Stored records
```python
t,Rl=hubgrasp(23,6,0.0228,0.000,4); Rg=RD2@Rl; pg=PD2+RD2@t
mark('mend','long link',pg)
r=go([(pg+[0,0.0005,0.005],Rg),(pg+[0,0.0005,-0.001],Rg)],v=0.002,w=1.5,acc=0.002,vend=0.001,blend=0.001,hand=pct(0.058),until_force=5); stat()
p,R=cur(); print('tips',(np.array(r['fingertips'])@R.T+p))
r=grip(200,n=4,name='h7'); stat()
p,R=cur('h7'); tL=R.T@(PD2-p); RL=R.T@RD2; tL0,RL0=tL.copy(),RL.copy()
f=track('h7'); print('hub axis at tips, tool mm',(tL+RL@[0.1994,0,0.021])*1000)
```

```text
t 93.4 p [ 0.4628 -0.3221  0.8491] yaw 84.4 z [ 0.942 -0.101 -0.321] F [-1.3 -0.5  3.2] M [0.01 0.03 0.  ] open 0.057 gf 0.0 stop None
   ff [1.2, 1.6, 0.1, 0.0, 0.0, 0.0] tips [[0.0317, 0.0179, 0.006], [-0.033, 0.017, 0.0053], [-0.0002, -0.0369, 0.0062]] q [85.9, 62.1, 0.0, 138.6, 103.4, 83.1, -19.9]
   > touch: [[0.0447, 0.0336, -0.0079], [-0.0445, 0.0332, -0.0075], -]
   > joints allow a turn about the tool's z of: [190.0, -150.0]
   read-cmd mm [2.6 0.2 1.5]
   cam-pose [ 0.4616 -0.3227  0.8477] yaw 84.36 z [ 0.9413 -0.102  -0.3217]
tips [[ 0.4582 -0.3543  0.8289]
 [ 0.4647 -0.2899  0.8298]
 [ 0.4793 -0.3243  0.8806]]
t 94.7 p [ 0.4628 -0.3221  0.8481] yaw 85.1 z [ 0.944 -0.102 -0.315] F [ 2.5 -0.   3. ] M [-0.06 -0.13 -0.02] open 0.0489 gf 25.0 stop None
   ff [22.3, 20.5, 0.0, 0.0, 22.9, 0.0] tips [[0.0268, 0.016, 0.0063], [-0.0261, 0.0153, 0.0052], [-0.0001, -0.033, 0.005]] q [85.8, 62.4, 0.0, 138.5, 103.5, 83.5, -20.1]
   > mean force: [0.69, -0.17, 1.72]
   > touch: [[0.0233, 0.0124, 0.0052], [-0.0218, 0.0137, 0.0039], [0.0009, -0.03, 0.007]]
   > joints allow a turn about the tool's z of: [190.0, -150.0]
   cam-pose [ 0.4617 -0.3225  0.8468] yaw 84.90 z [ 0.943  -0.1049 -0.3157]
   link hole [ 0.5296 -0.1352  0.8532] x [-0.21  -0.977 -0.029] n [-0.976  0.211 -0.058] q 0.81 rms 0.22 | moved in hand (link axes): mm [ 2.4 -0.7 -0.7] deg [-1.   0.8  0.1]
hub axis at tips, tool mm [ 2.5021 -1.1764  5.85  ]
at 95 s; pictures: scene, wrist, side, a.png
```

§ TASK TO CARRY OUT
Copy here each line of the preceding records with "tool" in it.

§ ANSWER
f=track('h7'); print('hub axis at tips, tool mm',(tL+RL@[0.1994,0,0.021])*1000)
   > joints allow a turn about the tool's z of: [190.0, -150.0]
   > joints allow a turn about the tool's z of: [190.0, -150.0]
hub axis at tips, tool mm [ 2.5021 -1.1764  5.85  ]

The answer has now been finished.